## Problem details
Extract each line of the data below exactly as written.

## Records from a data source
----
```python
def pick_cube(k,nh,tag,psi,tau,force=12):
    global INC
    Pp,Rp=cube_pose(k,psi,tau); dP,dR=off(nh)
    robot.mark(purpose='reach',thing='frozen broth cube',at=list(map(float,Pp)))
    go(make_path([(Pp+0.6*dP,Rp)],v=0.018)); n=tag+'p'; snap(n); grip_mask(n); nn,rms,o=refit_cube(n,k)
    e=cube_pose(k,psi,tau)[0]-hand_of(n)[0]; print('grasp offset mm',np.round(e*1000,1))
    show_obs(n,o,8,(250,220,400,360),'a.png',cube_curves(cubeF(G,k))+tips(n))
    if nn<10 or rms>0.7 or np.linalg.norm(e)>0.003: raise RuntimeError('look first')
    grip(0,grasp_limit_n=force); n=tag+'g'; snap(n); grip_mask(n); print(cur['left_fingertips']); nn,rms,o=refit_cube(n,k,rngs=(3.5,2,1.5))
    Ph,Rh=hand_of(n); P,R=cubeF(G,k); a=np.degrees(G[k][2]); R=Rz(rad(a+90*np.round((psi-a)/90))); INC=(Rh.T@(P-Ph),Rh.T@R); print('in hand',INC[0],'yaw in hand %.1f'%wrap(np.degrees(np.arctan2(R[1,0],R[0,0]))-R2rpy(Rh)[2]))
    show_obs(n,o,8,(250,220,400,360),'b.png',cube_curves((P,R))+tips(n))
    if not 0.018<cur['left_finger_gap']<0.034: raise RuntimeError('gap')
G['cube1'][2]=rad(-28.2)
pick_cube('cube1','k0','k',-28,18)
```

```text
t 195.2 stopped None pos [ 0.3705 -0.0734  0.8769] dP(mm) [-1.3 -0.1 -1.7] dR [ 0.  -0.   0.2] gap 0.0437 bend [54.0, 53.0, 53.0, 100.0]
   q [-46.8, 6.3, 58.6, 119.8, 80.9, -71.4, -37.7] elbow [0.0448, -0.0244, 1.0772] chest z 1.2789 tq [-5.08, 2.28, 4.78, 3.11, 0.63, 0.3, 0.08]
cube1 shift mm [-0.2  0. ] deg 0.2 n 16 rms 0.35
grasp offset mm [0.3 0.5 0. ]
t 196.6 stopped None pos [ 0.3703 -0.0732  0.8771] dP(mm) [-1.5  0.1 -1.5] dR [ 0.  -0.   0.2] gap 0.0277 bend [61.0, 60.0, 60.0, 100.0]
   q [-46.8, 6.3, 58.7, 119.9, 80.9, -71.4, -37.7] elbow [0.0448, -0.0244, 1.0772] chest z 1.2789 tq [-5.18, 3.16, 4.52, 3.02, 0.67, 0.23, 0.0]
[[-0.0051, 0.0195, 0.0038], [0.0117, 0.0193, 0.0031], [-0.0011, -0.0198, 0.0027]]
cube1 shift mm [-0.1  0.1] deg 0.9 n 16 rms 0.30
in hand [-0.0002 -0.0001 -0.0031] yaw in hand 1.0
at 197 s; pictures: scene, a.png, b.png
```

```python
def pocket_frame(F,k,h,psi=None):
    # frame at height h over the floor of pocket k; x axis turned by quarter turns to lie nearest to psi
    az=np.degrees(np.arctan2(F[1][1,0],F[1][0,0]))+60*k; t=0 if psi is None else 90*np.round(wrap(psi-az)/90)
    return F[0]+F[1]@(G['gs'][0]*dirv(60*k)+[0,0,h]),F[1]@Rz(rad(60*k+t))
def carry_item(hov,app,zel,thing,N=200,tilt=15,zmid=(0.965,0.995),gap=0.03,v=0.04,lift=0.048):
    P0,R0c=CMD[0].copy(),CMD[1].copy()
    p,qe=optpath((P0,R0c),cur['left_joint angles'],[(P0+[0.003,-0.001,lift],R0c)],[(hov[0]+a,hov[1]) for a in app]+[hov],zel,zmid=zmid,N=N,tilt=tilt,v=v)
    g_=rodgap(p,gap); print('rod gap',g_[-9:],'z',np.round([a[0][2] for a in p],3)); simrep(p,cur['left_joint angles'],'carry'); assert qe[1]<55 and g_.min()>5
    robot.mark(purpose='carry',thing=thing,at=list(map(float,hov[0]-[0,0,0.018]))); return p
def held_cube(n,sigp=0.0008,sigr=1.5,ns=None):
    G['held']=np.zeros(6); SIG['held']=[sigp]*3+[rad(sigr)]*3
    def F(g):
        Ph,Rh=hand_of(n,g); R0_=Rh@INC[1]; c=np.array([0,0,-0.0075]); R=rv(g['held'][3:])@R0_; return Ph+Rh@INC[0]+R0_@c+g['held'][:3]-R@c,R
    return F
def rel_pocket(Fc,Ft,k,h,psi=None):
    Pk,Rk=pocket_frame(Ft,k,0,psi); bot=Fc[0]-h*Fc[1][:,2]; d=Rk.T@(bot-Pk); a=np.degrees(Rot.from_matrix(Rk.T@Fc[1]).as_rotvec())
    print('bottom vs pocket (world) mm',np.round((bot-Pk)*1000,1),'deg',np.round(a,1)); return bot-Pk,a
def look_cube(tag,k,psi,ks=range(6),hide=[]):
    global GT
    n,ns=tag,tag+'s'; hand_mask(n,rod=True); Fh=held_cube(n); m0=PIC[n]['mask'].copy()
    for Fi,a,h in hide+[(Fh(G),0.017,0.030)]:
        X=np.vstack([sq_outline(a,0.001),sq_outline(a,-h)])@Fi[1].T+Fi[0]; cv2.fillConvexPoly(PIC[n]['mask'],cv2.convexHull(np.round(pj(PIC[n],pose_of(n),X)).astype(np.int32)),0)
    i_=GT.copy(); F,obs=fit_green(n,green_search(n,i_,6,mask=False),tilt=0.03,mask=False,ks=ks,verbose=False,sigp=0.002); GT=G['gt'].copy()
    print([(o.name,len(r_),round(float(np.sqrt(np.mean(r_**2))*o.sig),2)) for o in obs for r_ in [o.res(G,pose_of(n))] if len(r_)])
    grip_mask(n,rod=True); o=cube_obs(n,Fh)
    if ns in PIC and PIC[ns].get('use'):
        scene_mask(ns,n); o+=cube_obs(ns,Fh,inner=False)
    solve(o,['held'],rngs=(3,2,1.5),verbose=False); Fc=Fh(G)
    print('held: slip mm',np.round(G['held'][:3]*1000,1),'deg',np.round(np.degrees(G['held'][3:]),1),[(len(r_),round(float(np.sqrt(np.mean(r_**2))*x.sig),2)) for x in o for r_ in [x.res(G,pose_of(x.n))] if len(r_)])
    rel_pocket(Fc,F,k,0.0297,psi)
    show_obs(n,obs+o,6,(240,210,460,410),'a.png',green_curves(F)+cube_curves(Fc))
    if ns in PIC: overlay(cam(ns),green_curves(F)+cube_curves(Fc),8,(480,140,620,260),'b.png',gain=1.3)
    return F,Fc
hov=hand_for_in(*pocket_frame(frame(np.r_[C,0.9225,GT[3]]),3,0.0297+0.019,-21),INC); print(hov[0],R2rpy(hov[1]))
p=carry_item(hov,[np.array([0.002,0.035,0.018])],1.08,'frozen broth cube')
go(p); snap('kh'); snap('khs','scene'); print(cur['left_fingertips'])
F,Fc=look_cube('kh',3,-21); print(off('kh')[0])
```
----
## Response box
```python
def pick_cube(k,nh,tag,psi,tau,force=12):
    global INC
    Pp,Rp=cube_pose(k,psi,tau); dP,dR=off(nh)
    robot.mark(purpose='reach',thing='frozen broth cube',at=list(map(float,Pp)))
    go(make_path([(Pp+0.6*dP,Rp)],v=0.018)); n=tag+'p'; snap(n); grip_mask(n); nn,rms,o=refit_cube(n,k)
    e=cube_pose(k,psi,tau)[0]-hand_of(n)[0]; print('grasp offset mm',np.round(e*1000,1))
    show_obs(n,o,8,(250,220,400,360),'a.png',cube_curves(cubeF(G,k))+tips(n))
    if nn<10 or rms>0.7 or np.linalg.norm(e)>0.003: raise RuntimeError('look first')
    grip(0,grasp_limit_n=force); n=tag+'g'; snap(n); grip_mask(n); print(cur['left_fingertips']); nn,rms,o=refit_cube(n,k,rngs=(3.5,2,1.5))
    Ph,Rh=hand_of(n); P,R=cubeF(G,k); a=np.degrees(G[k][2]); R=Rz(rad(a+90*np.round((psi-a)/90))); INC=(Rh.T@(P-Ph),Rh.T@R); print('in hand',INC[0],'yaw in hand %.1f'%wrap(np.degrees(np.arctan2(R[1,0],R[0,0]))-R2rpy(Rh)[2]))
    show_obs(n,o,8,(250,220,400,360),'b.png',cube_curves((P,R))+tips(n))
    if not 0.018<cur['left_finger_gap']<0.034: raise RuntimeError('gap')
G['cube1'][2]=rad(-28.2)
pick_cube('cube1','k0','k',-28,18)
```

```text
t 195.2 stopped None pos [ 0.3705 -0.0734  0.8769] dP(mm) [-1.3 -0.1 -1.7] dR [ 0.  -0.   0.2] gap 0.0437 bend [54.0, 53.0, 53.0, 100.0]
   q [-46.8, 6.3, 58.6, 119.8, 80.9, -71.4, -37.7] elbow [0.0448, -0.0244, 1.0772] chest z 1.2789 tq [-5.08, 2.28, 4.78, 3.11, 0.63, 0.3, 0.08]
cube1 shift mm [-0.2  0. ] deg 0.2 n 16 rms 0.35
grasp offset mm [0.3 0.5 0. ]
t 196.6 stopped None pos [ 0.3703 -0.0732  0.8771] dP(mm) [-1.5  0.1 -1.5] dR [ 0.  -0.   0.2] gap 0.0277 bend [61.0, 60.0, 60.0, 100.0]
   q [-46.8, 6.3, 58.7, 119.9, 80.9, -71.4, -37.7] elbow [0.0448, -0.0244, 1.0772] chest z 1.2789 tq [-5.18, 3.16, 4.52, 3.02, 0.67, 0.23, 0.0]
[[-0.0051, 0.0195, 0.0038], [0.0117, 0.0193, 0.0031], [-0.0011, -0.0198, 0.0027]]
cube1 shift mm [-0.1  0.1] deg 0.9 n 16 rms 0.30
in hand [-0.0002 -0.0001 -0.0031] yaw in hand 1.0
at 197 s; pictures: scene, a.png, b.png
```

```python
def pocket_frame(F,k,h,psi=None):
    # frame at height h over the floor of pocket k; x axis turned by quarter turns to lie nearest to psi
    az=np.degrees(np.arctan2(F[1][1,0],F[1][0,0]))+60*k; t=0 if psi is None else 90*np.round(wrap(psi-az)/90)
    return F[0]+F[1]@(G['gs'][0]*dirv(60*k)+[0,0,h]),F[1]@Rz(rad(60*k+t))
def carry_item(hov,app,zel,thing,N=200,tilt=15,zmid=(0.965,0.995),gap=0.03,v=0.04,lift=0.048):
    P0,R0c=CMD[0].copy(),CMD[1].copy()
    p,qe=optpath((P0,R0c),cur['left_joint angles'],[(P0+[0.003,-0.001,lift],R0c)],[(hov[0]+a,hov[1]) for a in app]+[hov],zel,zmid=zmid,N=N,tilt=tilt,v=v)
    g_=rodgap(p,gap); print('rod gap',g_[-9:],'z',np.round([a[0][2] for a in p],3)); simrep(p,cur['left_joint angles'],'carry'); assert qe[1]<55 and g_.min()>5
    robot.mark(purpose='carry',thing=thing,at=list(map(float,hov[0]-[0,0,0.018]))); return p
def held_cube(n,sigp=0.0008,sigr=1.5,ns=None):
    G['held']=np.zeros(6); SIG['held']=[sigp]*3+[rad(sigr)]*3
    def F(g):
        Ph,Rh=hand_of(n,g); R0_=Rh@INC[1]; c=np.array([0,0,-0.0075]); R=rv(g['held'][3:])@R0_; return Ph+Rh@INC[0]+R0_@c+g['held'][:3]-R@c,R
    return F
def rel_pocket(Fc,Ft,k,h,psi=None):
    Pk,Rk=pocket_frame(Ft,k,0,psi); bot=Fc[0]-h*Fc[1][:,2]; d=Rk.T@(bot-Pk); a=np.degrees(Rot.from_matrix(Rk.T@Fc[1]).as_rotvec())
    print('bottom vs pocket (world) mm',np.round((bot-Pk)*1000,1),'deg',np.round(a,1)); return bot-Pk,a
def look_cube(tag,k,psi,ks=range(6),hide=[]):
    global GT
    n,ns=tag,tag+'s'; hand_mask(n,rod=True); Fh=held_cube(n); m0=PIC[n]['mask'].copy()
    for Fi,a,h in hide+[(Fh(G),0.017,0.030)]:
        X=np.vstack([sq_outline(a,0.001),sq_outline(a,-h)])@Fi[1].T+Fi[0]; cv2.fillConvexPoly(PIC[n]['mask'],cv2.convexHull(np.round(pj(PIC[n],pose_of(n),X)).astype(np.int32)),0)
    i_=GT.copy(); F,obs=fit_green(n,green_search(n,i_,6,mask=False),tilt=0.03,mask=False,ks=ks,verbose=False,sigp=0.002); GT=G['gt'].copy()
    print([(o.name,len(r_),round(float(np.sqrt(np.mean(r_**2))*o.sig),2)) for o in obs for r_ in [o.res(G,pose_of(n))] if len(r_)])
    grip_mask(n,rod=True); o=cube_obs(n,Fh)
    if ns in PIC and PIC[ns].get('use'):
        scene_mask(ns,n); o+=cube_obs(ns,Fh,inner=False)
    solve(o,['held'],rngs=(3,2,1.5),verbose=False); Fc=Fh(G)
    print('held: slip mm',np.round(G['held'][:3]*1000,1),'deg',np.round(np.degrees(G['held'][3:]),1),[(len(r_),round(float(np.sqrt(np.mean(r_**2))*x.sig),2)) for x in o for r_ in [x.res(G,pose_of(x.n))] if len(r_)])
    rel_pocket(Fc,F,k,0.0297,psi)
    show_obs(n,obs+o,6,(240,210,460,410),'a.png',green_curves(F)+cube_curves(Fc))
    if ns in PIC: overlay(cam(ns),green_curves(F)+cube_curves(Fc),8,(480,140,620,260),'b.png',gain=1.3)
    return F,Fc
hov=hand_for_in(*pocket_frame(frame(np.r_[C,0.9225,GT[3]]),3,0.0297+0.019,-21),INC); print(hov[0],R2rpy(hov[1]))
p=carry_item(hov,[np.array([0.002,0.035,0.018])],1.08,'frozen broth cube')
go(p); snap('kh'); snap('khs','scene'); print(cur['left_fingertips'])
F,Fc=look_cube('kh',3,-21); print(off('kh')[0])
```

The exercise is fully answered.